Open Forum

There is a tendency to view the collapse of partnership working between health and social care in Wiltshire as a little local difficulty.

In fact, the real lesson of how partnerships between councils and health trusts have turned sour can be seen in the history of NHS and council relationships. Superficially, the “problem” can be seen as previously poorly performing primary care trusts now achieving financial balance with the objective of providing a modern NHS. But, in the process, hospitals shut and there are few community services to replace them.

The local authority is left with either picking up the tab for previously jointly funded infrastructure or seeing it collapse: a stark choice which patients cannot match up with the rhetoric of service improvement.

But we have been here before. Following the establishment of social services departments and district health authorities in the 1970s, under-resourcing of community health provision and over-emphasis on resourcing hospitals was a frequent concern. Shifting boundaries between health and social care often benefit older people who should have had the opportunity to be in their own homes. But reductions in beds were not matched by investment in community health. What happened was that social services picked up responsibility for health care needs not recognised by government in funding allocations.
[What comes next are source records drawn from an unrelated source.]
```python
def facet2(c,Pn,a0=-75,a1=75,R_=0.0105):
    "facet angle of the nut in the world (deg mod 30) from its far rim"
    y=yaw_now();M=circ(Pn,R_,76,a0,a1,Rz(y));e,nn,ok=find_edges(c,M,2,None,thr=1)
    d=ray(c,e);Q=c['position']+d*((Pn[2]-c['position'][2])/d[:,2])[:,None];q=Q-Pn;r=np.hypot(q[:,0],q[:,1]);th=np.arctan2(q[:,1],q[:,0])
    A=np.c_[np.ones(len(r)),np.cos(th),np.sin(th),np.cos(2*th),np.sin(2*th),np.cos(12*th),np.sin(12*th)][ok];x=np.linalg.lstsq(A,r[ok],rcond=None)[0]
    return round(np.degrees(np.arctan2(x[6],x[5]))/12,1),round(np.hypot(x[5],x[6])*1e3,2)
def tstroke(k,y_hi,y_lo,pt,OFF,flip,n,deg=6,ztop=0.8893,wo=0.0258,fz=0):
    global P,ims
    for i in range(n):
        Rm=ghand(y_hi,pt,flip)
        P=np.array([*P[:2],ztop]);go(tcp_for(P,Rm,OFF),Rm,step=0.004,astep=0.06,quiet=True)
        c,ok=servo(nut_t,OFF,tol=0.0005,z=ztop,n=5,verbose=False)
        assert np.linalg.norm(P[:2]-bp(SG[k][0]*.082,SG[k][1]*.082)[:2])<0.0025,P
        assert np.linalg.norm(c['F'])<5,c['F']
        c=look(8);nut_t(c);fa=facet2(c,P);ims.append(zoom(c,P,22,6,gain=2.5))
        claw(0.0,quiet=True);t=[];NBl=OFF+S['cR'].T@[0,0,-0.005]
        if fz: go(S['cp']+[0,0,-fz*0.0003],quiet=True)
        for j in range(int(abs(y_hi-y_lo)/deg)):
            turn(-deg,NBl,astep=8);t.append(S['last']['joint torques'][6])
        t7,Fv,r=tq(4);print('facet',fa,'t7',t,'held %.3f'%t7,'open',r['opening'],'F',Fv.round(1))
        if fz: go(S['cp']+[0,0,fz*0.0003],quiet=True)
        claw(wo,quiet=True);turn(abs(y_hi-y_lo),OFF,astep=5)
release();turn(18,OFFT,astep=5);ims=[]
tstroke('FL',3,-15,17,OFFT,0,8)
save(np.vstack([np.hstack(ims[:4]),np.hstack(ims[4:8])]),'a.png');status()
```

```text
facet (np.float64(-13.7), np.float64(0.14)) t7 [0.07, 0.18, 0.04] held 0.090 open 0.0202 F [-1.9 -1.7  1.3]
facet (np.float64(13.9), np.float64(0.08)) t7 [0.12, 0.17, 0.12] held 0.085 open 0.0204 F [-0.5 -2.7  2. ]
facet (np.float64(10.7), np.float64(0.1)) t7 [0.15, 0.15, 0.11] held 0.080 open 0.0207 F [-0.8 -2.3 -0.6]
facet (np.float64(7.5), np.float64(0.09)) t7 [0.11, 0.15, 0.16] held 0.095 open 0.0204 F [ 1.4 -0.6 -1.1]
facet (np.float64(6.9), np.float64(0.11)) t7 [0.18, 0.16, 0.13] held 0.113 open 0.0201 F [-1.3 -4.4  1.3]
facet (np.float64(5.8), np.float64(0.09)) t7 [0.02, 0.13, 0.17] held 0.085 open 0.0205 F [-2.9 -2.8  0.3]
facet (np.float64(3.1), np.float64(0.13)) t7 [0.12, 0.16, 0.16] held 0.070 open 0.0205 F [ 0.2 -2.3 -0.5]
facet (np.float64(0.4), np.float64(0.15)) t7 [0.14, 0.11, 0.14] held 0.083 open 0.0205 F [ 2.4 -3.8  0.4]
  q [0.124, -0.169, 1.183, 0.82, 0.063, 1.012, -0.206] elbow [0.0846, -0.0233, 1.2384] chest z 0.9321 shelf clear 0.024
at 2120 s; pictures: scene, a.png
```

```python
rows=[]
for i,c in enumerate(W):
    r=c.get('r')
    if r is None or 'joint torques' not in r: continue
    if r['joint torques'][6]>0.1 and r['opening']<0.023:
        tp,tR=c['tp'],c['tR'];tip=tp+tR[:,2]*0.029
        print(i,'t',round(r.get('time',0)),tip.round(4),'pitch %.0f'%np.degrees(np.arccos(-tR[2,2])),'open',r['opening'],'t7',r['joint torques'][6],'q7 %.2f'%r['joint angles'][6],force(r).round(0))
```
The government should accept that the artificially generated tensions between what is health care and what is social care will not simply go away. It needs to understand that the boundaries between health and social care have been redrawn close to the point where councils are providing many of the health services they were funded for prior to the NHS taking them over in 1974.

Let’s see funding to help meet these responsibilities and an understanding that economic policy will drive long-term health care towards a fully means-tested service.

Christopher Chorley is assistant director, Wiltshire Council adult and community services.

The views expressed by author don’t reflect the policy of the council.